The kilogram, or kilo as it's typically known, is a household term today. But not many people would know that for the last 130 years, a cylinder made of a platinum-iridium alloy has been the internationally-accepted standard for the kilogram. Known as the International Prototype of the Kilogram (IPK), copies of this artifact are used as reference weights by countries across the world to calibrate scales and weights in places like factories, supermarkets and bakeries.

However, this lump of metal has lived its life. Kept in a vault in a suburb of Paris called Saint Cloud, it will no longer be relevant beginning Monday. Instead, the kilogram will be officially defined in terms of atomic properties and fundamental physics constants to make it a more accurate measurement unit. While this change will not impact the way we measure the gain or shedding of kilos around our waists, or weigh potatoes on a scale, it will be provide a more precise unit of measurement for scientists.

Objects on which physical standards are based, such as the standard meter, were already replaced years ago. However, the kilogram turned out to be a harder unit to define in absolute terms. Physicists and engineers have been frustrated by the imprecision of a unit based on a single physical object. For instance, every time the standard kilo was handled to compare it to another unit that could then be used to calibrate instruments, it would shed some atoms and its mass would be slightly changed. Over its lifetime, that standard kilo is estimated to have lost about 50 micrograms, MIT researchers noted in a press statement.

It was on 16 November that the General Conference on Weights and Measures (CGPM) in Versailles voted to officially make the change. Hence, beginning Monday which is also World Metrology Day, a kilo will be defined by fixing the numerical value of a fundamental constant of nature known as the Planck constant. This constant relates the energy of a photon to its frequency, and is referred to by the letter h. It is now defined as 6.62607015 times 10-34 kilograms times square meters per second, thereby defining the kilogram in terms of the second and the meter.
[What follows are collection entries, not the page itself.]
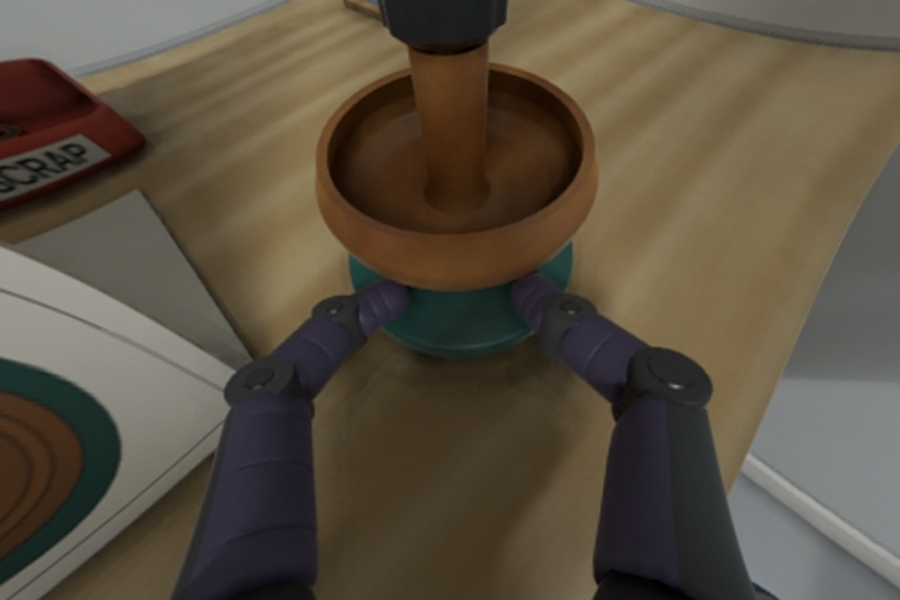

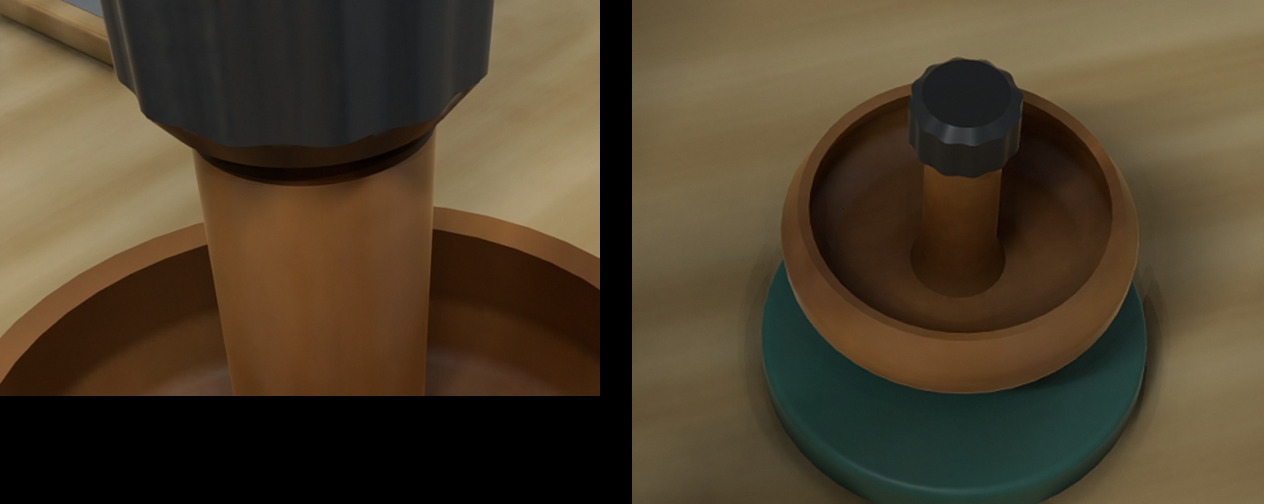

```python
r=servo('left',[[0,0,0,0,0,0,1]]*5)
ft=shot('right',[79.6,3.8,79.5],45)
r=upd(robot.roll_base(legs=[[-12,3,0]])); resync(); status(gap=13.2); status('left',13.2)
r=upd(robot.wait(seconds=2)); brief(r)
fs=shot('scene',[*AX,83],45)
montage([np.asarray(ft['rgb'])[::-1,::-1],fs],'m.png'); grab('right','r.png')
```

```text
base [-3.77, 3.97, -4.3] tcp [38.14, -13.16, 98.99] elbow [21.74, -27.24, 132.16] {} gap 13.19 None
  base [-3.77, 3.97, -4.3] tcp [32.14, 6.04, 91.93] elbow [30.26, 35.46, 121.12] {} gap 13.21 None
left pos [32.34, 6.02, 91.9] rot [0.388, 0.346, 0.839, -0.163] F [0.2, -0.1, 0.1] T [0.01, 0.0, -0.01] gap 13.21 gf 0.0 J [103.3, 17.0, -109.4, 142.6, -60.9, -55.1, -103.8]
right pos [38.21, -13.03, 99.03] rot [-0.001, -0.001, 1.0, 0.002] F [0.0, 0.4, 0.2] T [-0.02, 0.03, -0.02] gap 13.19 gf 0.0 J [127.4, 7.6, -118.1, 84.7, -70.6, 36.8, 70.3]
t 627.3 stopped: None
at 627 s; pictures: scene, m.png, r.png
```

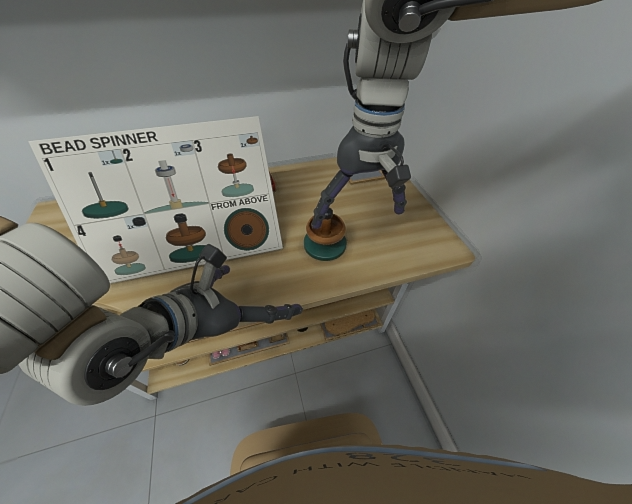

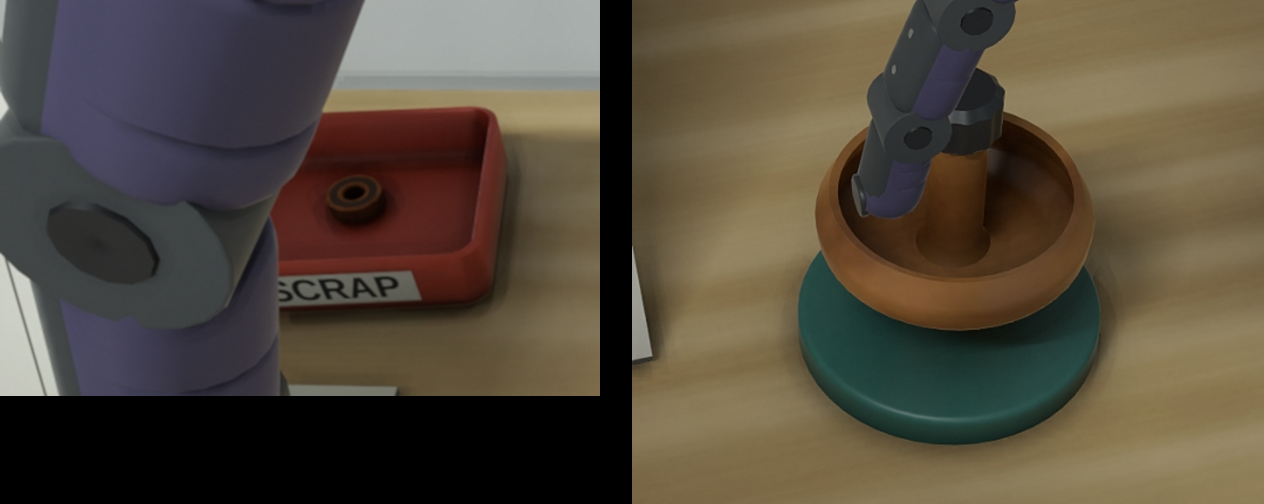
Wolfgang Ketterle, a Nobel Prize winner and the John D. MacArthur Professor of Physics at MIT, notes that the new definition of a kilogram corresponds to the mass of an exact number of particles--a very large number of particles. According to his calculations, it is 1.4755214 times 1040 photons (particles of light) of a particular wavelength, which is that of cesium atoms used in atomic clocks.

“Ideally, every high school teacher would tell his or her science class about this historic change," suggests Ketterle. Explaining how the other basic units have been defined through basic physical constants is a bit more straightforward than it is for the kilo: The second, for example, is defined as a specific number of vibrations of an atom of cesium. The meter, no longer a metal bar in Saint Cloud, is now defined as the distance that light travels (in a vacuum) in a specific interval of time, namely 1/299,792,458 of a second, the press statement explains.

Defining the kilo through the mass of photons has to address the fact that photons are constantly whizzing around at the speed of light. Since they are light, getting them to sit still on a balance scale is not possible. Instead, they can be trapped between a pair of mirrors, which form an 'optical cavity' that keeps them confined. Then, that cavity and its trapped photons can be placed on a balance and measured. The difference between an empty cavity and an identical one full of photons thus provides the mass of the photons themselves. So that’s the concept behind measuring a kilo according to the new definition.

However, collecting 1040 photons (1 followed by 40 zeros) is not practical. So measurements are made of a much smaller number and scaled up step by step. “How do you count to 1040? Well, you can’t," Ketterle notes, adding, “However, you can do it by using multiple steps." For instance, he explains, that if you win a million dollars and it is paid in pennies, you will not want to count pennies so will first exchange the pennies into dollar bills, and then the dollar bills into 100 dollar bills, and then you count them.

That’s essentially the principle used for measuring mass, according to Ketterle. “In metrology, something analogous is done by comparing the atomic clock frequency of the cesium atoms to a much higher atomic frequency. Then you use this frequency to measure the mass of the electron or of a single atom, and only then you start counting," he says.

In practice, the Kibble balance and the single-crystal silicon sphere are the two techniques that laboratories around the world can now use to provide a precise standard for mass and measurements of weights, without ever again having to correlate their measurements with a specific physical object at some central repository. The new definitions have great power, according to Ketterle because “every new method to count photons or atoms or measure frequencies will further improve the measurements of mass, since mass is no longer connected to an imprecise, man-made artifact".